Cuando era chico me gustaba mucho salir con mis amigos a jugar y descubrir lo maravilloso de cada lugar.
Recuerdo que con Alejandro mi amigo y vecino de toda mi infancia nos levantábamos muy temprano, juntábamos las monedas y algún billete que le sacábamos escondidos a nuestros padres o el vuelto de los mandados y salíamos en nuestras bicis, las famosas cross con cambios a disco, rumbo a Don Pepe, un almacén que estaba a la vuelta de casa, donde comprábamos algo de fiambre unas tortitas de grasa y alguna mayonesa. El postre pedíamos gelatina en potecito, la bolsita en la mano, una botellita de agua y listo.Salíamos con dirección al campito; el campito era un bosquecito con mucha tierra, lleno de viñedos porque claro, no comente que estábamos en Mendoza, y aquí en esa época eran viñas, campo, acequias y un sol que partía la tierra, si hasta las hormigas no querían salir a caminar. Pero esto no era ningún impedimento para nosotros ya que el picnic se hacía igual.
Entre los viñedos y surcos, entre las hormigas y los chocos (perros) y la tierra seca que cuando el zonda la levantaba se te metía en la nariz, aparecían los árboles de nueces, almendros y también algunos cerezos, eran más de 50 en filas entre surcos y surcos. Claro que para llegar a esos árboles había que saltar el alambrado del campito vecino, silenciosamente esperar la siesta, cruzar las bicis, porque eso sí, sin ellas muchas veces no podíamos subir, ya que la usábamos de escalera. Todo esto era una maniobra impresionante a la perfección, cronometrado el horario, la visualización y el pedazo de sándwich al perro para que no ladrara. Este esfuerzo valía la pena ya que nos daba “grandes frutos”.
Realmente era tan lindo ver los árboles con tantas frutas, disfrutar de subirnos, sacarlas, comerlas y llenarnos los bolsillos para la vuelta a casa. Nos pasábamos largos ratos, subíamos ayudados por nuestras manos, trepando de rama en rama y disfrutando del paisaje que se veía desde arriba.
Muchas veces le agradecíamos a los árboles y con el tiempo fuimos abrazándolos, porque no solo nos daban refugio del sol y a veces la lluvia, sino también un espacio para jugar, investigar y el postre de nuestra salida. Sentir la rugosidad de la corteza, el olor de sus hojas y los multicolores de los frutos era un encanto que con tan solo 11 años podíamos comprender.

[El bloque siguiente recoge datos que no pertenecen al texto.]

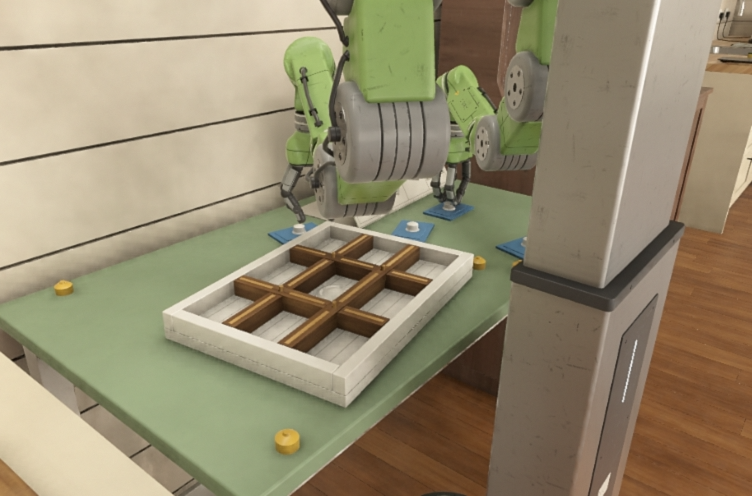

Recuerdo que cada uno había elegido su árbol y a veces llevábamos alguna soga para colgarla de un lado al otro, intentar pasarlos y treparnos. Por suerte estos dos estaban cerca.

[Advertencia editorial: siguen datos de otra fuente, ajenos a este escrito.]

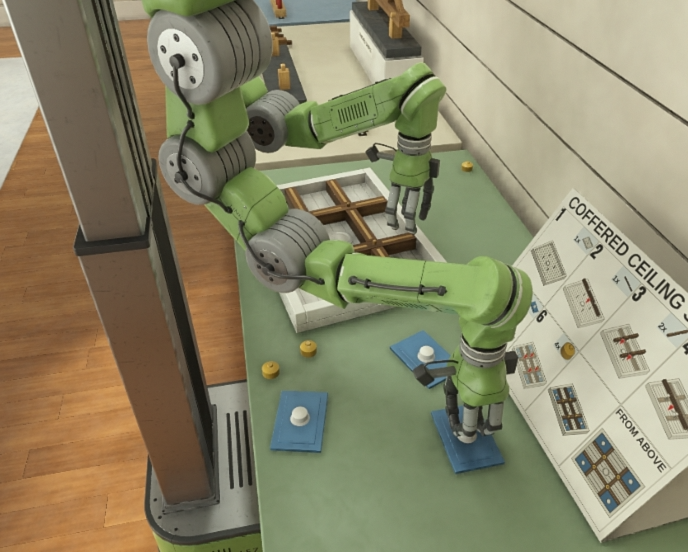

Con el tiempo, el campito se fue quedando sin viñas, la dificultad para ingresar se hacía más complicada y los alambrados más fuertes. A lo lejos se venían algunas máquinas trabajando y obreros a pico y pala. A pesar de eso, los árboles se mantenían intactos, fuertes y siempre esperándonos para que pudiéramos abrazarlos.
Cierto día llegamos con las bicis, el fiambre, la gelatina y alguna bebida. Cuando atravesamos el campo de Don quintero, ¡no podíamos creer lo que estábamos viendo! tan solo quedaban 2 o 3 árboles de pie, el resto eran trozos cortados y apilados en un rincón, las construcciones se habían convertido en algunas casas y hasta habían montado una garita de seguridad.

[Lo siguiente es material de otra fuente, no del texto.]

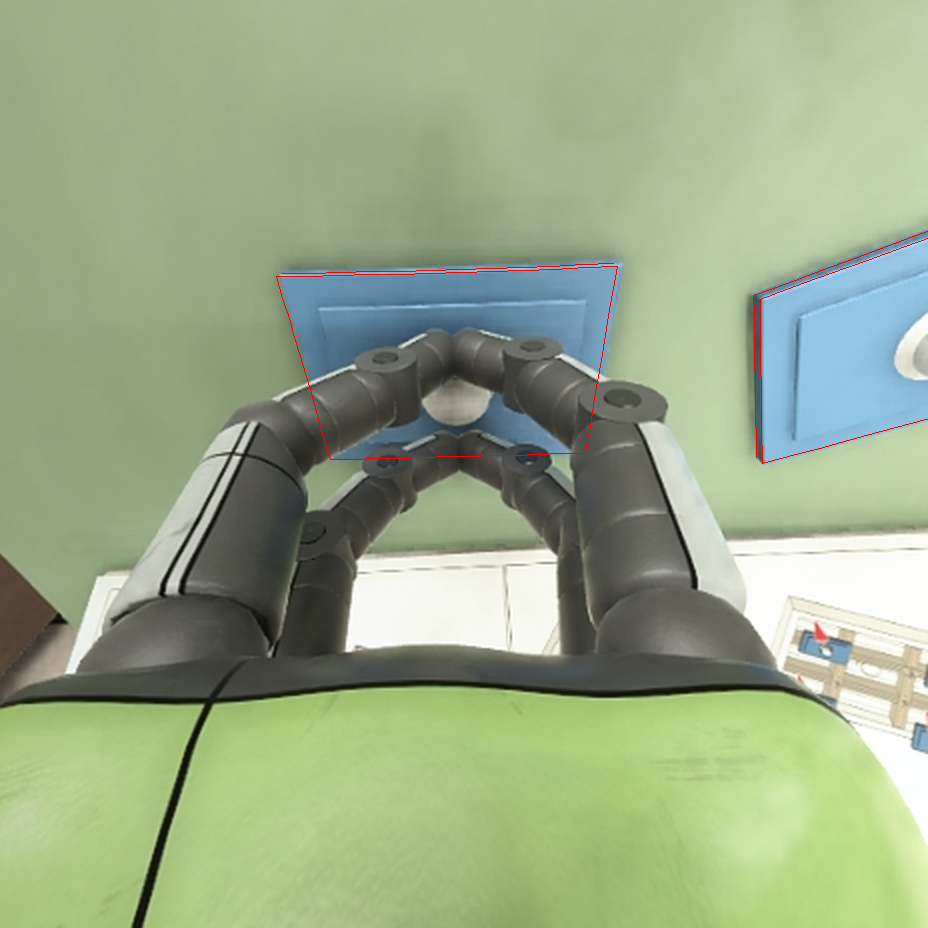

Para poder ingresar, había que pedir permiso al guardia y aunque lo hiciéramos no podíamos llegar a nuestros árboles para abrazarlos. Realmente teníamos tanto enojo, tanta irritación que terminábamos tirando cascotes de tierra a la casilla del guardia. Así pasaron unos días y el picnic lo hacíamos en la puerta de casa, porque claro ya nuestro campito no era nuestro espacio libre para para disfrutar y pasarnos horas jugando.

Han pasado muchos años, y en alguna oportunidad que pase por ese lugar es un lindo barrio privado, con veredas de cemento, todo cercado como aquellas épocas, chicos jugando en bicicleta y árboles más chicos, tal vez más verdes y flacos y sin frutos, pero con la intención de alguna vez ser tan fuertes como nuestros árboles y cobijar a esos niños, para brindarles un abrazo que les permita conectarse con la naturaleza.